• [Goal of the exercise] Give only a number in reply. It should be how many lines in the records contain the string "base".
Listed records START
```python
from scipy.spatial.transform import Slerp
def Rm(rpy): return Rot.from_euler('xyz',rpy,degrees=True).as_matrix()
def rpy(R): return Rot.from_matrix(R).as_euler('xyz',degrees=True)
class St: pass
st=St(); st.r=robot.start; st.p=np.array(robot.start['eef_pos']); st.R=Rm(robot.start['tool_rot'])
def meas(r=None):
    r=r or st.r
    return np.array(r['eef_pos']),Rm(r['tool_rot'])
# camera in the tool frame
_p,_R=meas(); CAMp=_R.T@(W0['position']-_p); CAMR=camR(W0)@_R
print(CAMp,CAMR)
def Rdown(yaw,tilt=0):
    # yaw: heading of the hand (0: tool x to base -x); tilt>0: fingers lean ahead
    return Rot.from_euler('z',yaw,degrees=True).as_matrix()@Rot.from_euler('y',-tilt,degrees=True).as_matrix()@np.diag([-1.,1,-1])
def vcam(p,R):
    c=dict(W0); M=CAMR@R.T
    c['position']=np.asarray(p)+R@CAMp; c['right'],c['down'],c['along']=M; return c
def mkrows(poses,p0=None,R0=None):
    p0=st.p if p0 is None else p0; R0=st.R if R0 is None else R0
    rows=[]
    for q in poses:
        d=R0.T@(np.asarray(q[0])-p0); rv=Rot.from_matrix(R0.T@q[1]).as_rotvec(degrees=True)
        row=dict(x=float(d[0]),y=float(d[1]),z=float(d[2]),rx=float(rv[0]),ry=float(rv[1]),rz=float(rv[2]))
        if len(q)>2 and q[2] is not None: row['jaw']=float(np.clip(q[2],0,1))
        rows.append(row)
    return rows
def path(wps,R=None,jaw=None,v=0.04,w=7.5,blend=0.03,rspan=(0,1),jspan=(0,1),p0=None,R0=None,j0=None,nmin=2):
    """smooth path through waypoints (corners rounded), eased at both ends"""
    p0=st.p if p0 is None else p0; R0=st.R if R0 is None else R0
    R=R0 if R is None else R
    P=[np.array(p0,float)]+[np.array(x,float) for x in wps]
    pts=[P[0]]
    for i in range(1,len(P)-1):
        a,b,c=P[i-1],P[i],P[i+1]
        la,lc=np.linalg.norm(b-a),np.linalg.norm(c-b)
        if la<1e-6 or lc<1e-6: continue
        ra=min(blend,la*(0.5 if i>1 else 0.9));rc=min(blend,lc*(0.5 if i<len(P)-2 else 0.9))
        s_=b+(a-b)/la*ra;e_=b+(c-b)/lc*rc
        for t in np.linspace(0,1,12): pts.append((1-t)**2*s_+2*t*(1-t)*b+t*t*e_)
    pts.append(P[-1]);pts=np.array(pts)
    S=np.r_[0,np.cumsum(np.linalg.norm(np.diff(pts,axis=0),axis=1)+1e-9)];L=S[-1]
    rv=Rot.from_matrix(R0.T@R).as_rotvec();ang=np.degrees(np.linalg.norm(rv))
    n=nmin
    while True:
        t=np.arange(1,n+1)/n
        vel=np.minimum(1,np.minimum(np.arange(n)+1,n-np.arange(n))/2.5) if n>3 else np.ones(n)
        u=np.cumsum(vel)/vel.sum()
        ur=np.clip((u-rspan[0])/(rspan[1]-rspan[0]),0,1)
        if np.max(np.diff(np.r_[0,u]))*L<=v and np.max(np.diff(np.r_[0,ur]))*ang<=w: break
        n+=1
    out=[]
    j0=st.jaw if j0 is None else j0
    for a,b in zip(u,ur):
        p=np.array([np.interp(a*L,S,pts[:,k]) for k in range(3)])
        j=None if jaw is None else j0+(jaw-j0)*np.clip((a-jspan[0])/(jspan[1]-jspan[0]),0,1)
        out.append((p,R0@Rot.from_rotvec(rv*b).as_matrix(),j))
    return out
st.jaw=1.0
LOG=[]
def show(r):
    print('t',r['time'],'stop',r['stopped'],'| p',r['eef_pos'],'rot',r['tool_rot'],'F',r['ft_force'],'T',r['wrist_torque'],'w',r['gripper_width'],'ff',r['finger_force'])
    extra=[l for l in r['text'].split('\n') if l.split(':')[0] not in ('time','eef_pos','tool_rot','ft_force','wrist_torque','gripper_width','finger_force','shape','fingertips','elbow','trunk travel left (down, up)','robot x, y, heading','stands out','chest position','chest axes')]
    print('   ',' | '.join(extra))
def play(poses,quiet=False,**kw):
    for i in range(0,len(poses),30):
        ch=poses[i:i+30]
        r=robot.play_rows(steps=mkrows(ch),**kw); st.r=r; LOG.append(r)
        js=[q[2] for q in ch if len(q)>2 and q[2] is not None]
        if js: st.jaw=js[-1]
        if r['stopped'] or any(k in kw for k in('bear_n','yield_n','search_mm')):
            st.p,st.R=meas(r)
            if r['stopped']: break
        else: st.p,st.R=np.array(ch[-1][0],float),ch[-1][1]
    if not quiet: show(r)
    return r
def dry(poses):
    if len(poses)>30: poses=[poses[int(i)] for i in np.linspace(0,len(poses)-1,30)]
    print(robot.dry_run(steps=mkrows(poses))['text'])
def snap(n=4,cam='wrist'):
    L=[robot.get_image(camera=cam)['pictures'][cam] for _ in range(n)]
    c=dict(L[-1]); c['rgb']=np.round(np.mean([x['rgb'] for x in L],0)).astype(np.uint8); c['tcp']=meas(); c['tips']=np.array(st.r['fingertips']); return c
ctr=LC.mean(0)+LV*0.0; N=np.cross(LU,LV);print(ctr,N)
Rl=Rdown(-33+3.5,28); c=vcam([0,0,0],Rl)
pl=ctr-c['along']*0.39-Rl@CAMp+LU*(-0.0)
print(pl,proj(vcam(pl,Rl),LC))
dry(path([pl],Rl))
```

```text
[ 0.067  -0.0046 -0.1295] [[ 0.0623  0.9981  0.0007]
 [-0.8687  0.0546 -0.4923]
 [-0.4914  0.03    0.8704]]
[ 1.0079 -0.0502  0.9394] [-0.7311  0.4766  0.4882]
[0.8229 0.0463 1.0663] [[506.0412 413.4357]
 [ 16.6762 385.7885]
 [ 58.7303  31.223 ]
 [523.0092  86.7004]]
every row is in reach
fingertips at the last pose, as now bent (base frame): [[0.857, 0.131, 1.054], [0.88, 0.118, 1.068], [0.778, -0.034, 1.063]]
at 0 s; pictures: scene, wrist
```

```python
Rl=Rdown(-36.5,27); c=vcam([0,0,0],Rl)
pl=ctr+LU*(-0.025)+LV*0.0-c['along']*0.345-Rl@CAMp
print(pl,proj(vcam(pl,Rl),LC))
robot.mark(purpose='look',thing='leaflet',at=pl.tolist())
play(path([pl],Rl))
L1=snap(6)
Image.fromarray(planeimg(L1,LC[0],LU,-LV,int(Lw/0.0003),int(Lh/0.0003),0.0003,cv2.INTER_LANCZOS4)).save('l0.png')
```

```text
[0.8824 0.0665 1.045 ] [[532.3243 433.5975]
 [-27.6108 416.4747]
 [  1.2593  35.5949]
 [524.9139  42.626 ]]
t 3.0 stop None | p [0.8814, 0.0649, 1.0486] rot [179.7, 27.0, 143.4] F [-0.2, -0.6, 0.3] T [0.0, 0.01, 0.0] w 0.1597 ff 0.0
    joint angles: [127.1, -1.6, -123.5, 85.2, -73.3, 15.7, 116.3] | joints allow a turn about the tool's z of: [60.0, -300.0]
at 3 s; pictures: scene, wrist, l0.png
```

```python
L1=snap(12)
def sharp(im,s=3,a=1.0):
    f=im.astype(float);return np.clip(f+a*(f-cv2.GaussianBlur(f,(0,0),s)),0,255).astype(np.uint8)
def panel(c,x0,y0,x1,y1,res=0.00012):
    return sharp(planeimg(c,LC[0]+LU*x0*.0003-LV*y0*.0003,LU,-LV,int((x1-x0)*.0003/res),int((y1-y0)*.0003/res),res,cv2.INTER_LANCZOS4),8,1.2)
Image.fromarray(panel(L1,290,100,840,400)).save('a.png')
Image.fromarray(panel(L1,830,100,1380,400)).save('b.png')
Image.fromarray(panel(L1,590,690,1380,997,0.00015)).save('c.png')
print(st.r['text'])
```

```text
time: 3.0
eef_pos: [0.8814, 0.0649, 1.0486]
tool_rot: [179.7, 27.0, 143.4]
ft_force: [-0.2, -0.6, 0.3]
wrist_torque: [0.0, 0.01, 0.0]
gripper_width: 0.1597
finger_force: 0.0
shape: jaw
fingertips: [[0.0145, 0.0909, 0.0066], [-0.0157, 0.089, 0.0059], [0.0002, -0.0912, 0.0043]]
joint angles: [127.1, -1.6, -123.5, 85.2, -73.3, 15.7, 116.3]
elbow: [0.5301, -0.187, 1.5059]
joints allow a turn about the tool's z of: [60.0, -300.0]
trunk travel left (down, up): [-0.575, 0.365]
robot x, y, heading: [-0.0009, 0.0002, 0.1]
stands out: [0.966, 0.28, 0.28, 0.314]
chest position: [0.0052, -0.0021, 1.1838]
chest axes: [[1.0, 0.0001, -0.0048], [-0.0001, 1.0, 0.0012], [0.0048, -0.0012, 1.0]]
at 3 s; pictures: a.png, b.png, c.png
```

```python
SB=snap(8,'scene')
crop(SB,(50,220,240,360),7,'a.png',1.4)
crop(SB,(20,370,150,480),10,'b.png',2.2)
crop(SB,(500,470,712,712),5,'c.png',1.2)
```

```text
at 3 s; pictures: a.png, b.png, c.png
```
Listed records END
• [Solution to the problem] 2